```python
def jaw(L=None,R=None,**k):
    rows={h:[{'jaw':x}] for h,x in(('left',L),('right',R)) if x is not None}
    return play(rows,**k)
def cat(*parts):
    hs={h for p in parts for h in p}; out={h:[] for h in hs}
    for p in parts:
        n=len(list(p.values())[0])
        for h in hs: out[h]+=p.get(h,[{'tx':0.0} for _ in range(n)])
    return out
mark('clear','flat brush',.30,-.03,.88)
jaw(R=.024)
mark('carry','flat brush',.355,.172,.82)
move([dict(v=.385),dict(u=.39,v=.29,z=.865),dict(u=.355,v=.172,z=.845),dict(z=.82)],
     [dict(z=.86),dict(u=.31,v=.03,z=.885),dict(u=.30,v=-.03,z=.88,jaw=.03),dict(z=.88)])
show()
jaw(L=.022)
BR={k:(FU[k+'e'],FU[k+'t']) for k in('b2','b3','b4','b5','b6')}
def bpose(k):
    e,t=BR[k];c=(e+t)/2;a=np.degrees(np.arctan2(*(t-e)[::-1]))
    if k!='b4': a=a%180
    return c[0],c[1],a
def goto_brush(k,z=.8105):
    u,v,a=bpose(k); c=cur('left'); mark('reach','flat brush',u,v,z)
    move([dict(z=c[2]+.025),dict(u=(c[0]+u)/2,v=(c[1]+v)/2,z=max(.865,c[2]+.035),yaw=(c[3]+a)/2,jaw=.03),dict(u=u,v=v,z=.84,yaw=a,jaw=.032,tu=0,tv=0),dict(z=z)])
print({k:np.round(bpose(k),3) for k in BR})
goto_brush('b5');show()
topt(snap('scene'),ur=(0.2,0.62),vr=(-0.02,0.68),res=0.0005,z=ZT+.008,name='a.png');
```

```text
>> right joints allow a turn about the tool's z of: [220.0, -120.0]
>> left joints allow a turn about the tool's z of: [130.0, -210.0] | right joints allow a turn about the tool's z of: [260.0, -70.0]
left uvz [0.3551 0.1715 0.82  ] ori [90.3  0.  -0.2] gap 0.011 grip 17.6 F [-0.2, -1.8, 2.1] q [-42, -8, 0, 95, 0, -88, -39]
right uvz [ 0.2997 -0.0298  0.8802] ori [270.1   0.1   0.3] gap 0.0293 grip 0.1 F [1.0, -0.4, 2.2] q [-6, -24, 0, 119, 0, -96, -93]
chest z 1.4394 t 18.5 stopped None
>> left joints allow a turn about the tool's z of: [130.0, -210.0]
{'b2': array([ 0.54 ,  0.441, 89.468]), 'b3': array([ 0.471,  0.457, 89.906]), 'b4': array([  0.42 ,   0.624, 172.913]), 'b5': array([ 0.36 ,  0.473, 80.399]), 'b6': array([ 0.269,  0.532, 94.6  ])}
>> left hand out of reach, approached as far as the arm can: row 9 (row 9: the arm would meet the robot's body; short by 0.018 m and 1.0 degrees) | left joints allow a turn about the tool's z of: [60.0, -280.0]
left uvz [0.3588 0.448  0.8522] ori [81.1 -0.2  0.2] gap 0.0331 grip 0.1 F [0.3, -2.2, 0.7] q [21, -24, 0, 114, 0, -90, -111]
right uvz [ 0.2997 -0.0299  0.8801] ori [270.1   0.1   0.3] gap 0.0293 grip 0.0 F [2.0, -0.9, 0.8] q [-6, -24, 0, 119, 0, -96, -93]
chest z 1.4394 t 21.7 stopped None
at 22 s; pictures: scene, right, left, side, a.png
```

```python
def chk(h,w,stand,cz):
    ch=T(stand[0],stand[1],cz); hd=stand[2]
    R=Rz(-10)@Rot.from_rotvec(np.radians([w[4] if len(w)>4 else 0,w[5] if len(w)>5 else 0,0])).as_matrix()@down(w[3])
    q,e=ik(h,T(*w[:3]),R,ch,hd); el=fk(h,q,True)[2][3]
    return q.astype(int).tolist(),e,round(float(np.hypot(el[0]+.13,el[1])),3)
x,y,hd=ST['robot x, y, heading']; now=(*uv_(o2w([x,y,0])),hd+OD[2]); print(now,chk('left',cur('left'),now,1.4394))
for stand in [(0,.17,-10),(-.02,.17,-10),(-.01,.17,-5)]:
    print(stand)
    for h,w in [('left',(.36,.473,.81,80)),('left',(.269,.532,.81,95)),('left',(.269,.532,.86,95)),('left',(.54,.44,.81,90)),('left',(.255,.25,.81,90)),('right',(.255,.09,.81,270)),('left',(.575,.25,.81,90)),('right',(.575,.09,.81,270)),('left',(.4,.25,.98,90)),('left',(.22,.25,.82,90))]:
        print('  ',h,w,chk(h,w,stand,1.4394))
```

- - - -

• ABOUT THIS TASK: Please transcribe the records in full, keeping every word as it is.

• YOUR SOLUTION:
```python
def jaw(L=None,R=None,**k):
    rows={h:[{'jaw':x}] for h,x in(('left',L),('right',R)) if x is not None}
    return play(rows,**k)
def cat(*parts):
    hs={h for p in parts for h in p}; out={h:[] for h in hs}
    for p in parts:
        n=len(list(p.values())[0])
        for h in hs: out[h]+=p.get(h,[{'tx':0.0} for _ in range(n)])
    return out
mark('clear','flat brush',.30,-.03,.88)
jaw(R=.024)
mark('carry','flat brush',.355,.172,.82)
move([dict(v=.385),dict(u=.39,v=.29,z=.865),dict(u=.355,v=.172,z=.845),dict(z=.82)],
     [dict(z=.86),dict(u=.31,v=.03,z=.885),dict(u=.30,v=-.03,z=.88,jaw=.03),dict(z=.88)])
show()
jaw(L=.022)
BR={k:(FU[k+'e'],FU[k+'t']) for k in('b2','b3','b4','b5','b6')}
def bpose(k):
    e,t=BR[k];c=(e+t)/2;a=np.degrees(np.arctan2(*(t-e)[::-1]))
    if k!='b4': a=a%180
    return c[0],c[1],a
def goto_brush(k,z=.8105):
    u,v,a=bpose(k); c=cur('left'); mark('reach','flat brush',u,v,z)
    move([dict(z=c[2]+.025),dict(u=(c[0]+u)/2,v=(c[1]+v)/2,z=max(.865,c[2]+.035),yaw=(c[3]+a)/2,jaw=.03),dict(u=u,v=v,z=.84,yaw=a,jaw=.032,tu=0,tv=0),dict(z=z)])
print({k:np.round(bpose(k),3) for k in BR})
goto_brush('b5');show()
topt(snap('scene'),ur=(0.2,0.62),vr=(-0.02,0.68),res=0.0005,z=ZT+.008,name='a.png');
```

```text
>> right joints allow a turn about the tool's z of: [220.0, -120.0]
>> left joints allow a turn about the tool's z of: [130.0, -210.0] | right joints allow a turn about the tool's z of: [260.0, -70.0]
left uvz [0.3551 0.1715 0.82  ] ori [90.3  0.  -0.2] gap 0.011 grip 17.6 F [-0.2, -1.8, 2.1] q [-42, -8, 0, 95, 0, -88, -39]
right uvz [ 0.2997 -0.0298  0.8802] ori [270.1   0.1   0.3] gap 0.0293 grip 0.1 F [1.0, -0.4, 2.2] q [-6, -24, 0, 119, 0, -96, -93]
chest z 1.4394 t 18.5 stopped None
>> left joints allow a turn about the tool's z of: [130.0, -210.0]
{'b2': array([ 0.54 ,  0.441, 89.468]), 'b3': array([ 0.471,  0.457, 89.906]), 'b4': array([  0.42 ,   0.624, 172.913]), 'b5': array([ 0.36 ,  0.473, 80.399]), 'b6': array([ 0.269,  0.532, 94.6  ])}
>> left hand out of reach, approached as far as the arm can: row 9 (row 9: the arm would meet the robot's body; short by 0.018 m and 1.0 degrees) | left joints allow a turn about the tool's z of: [60.0, -280.0]
left uvz [0.3588 0.448  0.8522] ori [81.1 -0.2  0.2] gap 0.0331 grip 0.1 F [0.3, -2.2, 0.7] q [21, -24, 0, 114, 0, -90, -111]
right uvz [ 0.2997 -0.0299  0.8801] ori [270.1   0.1   0.3] gap 0.0293 grip 0.0 F [2.0, -0.9, 0.8] q [-6, -24, 0, 119, 0, -96, -93]
chest z 1.4394 t 21.7 stopped None
at 22 s; pictures: scene, right, left, side, a.png
```

```python
def chk(h,w,stand,cz):
    ch=T(stand[0],stand[1],cz); hd=stand[2]
    R=Rz(-10)@Rot.from_rotvec(np.radians([w[4] if len(w)>4 else 0,w[5] if len(w)>5 else 0,0])).as_matrix()@down(w[3])
    q,e=ik(h,T(*w[:3]),R,ch,hd); el=fk(h,q,True)[2][3]
    return q.astype(int).tolist(),e,round(float(np.hypot(el[0]+.13,el[1])),3)
x,y,hd=ST['robot x, y, heading']; now=(*uv_(o2w([x,y,0])),hd+OD[2]); print(now,chk('left',cur('left'),now,1.4394))
for stand in [(0,.17,-10),(-.02,.17,-10),(-.01,.17,-5)]:
    print(stand)
    for h,w in [('left',(.36,.473,.81,80)),('left',(.269,.532,.81,95)),('left',(.269,.532,.86,95)),('left',(.54,.44,.81,90)),('left',(.255,.25,.81,90)),('right',(.255,.09,.81,270)),('left',(.575,.25,.81,90)),('right',(.575,.09,.81,270)),('left',(.4,.25,.98,90)),('left',(.22,.25,.82,90))]:
        print('  ',h,w,chk(h,w,stand,1.4394))
```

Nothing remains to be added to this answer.